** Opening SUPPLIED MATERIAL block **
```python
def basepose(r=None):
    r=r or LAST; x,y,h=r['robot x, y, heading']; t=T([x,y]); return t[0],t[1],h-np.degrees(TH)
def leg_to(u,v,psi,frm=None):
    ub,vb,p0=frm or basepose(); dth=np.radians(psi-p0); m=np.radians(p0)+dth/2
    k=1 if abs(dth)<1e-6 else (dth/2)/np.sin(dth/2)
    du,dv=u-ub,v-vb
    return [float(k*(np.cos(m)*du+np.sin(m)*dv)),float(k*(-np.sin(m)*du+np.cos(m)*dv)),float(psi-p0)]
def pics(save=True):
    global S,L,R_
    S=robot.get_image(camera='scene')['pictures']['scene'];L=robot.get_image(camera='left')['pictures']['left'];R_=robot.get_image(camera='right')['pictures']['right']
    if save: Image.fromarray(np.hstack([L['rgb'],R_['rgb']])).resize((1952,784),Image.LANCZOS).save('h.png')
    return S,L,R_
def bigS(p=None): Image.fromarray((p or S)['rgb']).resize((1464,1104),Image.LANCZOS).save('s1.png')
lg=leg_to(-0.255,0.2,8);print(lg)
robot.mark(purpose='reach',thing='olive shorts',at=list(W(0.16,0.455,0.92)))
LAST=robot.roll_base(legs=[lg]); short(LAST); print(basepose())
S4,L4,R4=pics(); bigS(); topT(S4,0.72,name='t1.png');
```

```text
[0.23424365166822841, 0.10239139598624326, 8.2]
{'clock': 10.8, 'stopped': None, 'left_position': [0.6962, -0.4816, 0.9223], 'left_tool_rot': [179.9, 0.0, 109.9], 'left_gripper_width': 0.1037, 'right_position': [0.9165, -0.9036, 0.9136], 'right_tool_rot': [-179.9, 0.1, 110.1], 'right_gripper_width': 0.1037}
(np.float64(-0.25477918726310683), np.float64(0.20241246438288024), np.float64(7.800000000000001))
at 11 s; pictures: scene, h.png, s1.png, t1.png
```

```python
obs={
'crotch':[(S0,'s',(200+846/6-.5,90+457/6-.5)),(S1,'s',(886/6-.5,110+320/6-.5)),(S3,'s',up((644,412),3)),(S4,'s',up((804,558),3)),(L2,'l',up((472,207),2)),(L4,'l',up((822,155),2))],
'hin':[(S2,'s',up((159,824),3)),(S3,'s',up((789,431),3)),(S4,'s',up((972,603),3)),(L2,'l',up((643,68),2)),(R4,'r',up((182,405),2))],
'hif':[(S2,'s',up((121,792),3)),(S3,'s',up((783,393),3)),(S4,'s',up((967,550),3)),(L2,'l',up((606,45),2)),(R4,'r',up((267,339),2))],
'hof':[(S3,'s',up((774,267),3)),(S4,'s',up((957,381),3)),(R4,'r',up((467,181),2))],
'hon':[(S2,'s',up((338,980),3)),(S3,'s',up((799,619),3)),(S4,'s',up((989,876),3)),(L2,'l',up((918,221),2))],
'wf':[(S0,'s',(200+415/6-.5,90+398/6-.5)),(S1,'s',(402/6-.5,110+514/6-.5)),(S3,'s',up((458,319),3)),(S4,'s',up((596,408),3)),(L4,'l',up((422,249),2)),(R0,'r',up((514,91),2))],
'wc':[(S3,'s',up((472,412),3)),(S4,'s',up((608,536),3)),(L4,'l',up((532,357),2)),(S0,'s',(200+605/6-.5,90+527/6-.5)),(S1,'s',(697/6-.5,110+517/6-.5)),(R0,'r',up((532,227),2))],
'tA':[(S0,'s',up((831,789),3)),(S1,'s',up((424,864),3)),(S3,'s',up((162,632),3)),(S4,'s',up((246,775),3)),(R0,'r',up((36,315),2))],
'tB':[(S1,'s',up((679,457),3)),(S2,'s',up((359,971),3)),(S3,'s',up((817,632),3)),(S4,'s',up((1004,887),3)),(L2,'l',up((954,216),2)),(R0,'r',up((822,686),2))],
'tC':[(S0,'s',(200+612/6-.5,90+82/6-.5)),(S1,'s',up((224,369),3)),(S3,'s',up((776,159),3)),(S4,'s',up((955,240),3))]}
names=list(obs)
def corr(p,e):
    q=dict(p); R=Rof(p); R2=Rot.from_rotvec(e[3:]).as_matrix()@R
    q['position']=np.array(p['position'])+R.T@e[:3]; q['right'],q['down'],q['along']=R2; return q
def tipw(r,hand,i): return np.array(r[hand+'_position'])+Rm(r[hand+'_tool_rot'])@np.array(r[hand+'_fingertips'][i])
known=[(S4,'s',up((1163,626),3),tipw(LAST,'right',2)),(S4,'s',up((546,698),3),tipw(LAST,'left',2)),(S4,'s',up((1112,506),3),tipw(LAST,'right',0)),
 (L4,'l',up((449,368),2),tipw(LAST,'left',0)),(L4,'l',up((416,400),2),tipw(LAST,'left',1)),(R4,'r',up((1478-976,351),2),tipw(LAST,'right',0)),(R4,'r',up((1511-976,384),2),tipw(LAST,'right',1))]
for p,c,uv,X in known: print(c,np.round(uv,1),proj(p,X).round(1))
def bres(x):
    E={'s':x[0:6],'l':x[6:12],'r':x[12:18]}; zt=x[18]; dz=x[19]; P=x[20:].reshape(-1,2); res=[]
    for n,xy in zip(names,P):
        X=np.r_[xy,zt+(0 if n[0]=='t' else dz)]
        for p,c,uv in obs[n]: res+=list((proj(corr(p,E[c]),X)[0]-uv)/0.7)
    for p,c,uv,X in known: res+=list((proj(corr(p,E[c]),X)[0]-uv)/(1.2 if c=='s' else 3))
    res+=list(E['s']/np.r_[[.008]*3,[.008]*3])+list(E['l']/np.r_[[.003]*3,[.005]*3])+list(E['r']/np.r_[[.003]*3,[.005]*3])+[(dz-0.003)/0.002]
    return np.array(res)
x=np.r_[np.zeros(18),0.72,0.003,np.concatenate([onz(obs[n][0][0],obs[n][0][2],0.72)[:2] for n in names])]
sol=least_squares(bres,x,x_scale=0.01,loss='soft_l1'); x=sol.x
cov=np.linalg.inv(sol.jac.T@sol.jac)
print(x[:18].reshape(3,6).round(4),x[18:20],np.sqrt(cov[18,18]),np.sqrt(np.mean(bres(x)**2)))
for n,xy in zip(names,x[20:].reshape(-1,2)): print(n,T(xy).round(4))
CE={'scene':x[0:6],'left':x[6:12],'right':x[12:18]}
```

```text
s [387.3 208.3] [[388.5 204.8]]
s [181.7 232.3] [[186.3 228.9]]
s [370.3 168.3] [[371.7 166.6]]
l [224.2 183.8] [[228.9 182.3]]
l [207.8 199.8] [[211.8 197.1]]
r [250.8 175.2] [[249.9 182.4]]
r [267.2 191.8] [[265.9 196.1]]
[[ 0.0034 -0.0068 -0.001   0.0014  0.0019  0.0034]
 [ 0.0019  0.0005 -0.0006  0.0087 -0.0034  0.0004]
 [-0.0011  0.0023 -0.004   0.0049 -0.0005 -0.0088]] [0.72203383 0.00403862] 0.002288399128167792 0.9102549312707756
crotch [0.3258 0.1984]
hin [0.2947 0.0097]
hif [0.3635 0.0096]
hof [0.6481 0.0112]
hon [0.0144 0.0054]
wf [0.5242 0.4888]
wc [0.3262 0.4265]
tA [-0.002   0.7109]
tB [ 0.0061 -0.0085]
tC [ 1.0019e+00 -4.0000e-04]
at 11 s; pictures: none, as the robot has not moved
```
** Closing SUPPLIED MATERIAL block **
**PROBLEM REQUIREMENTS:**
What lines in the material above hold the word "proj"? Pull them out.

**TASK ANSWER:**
for p,c,uv,X in known: print(c,np.round(uv,1),proj(p,X).round(1))
        for p,c,uv in obs[n]: res+=list((proj(corr(p,E[c]),X)[0]-uv)/0.7)
    for p,c,uv,X in known: res+=list((proj(corr(p,E[c]),X)[0]-uv)/(1.2 if c=='s' else 3))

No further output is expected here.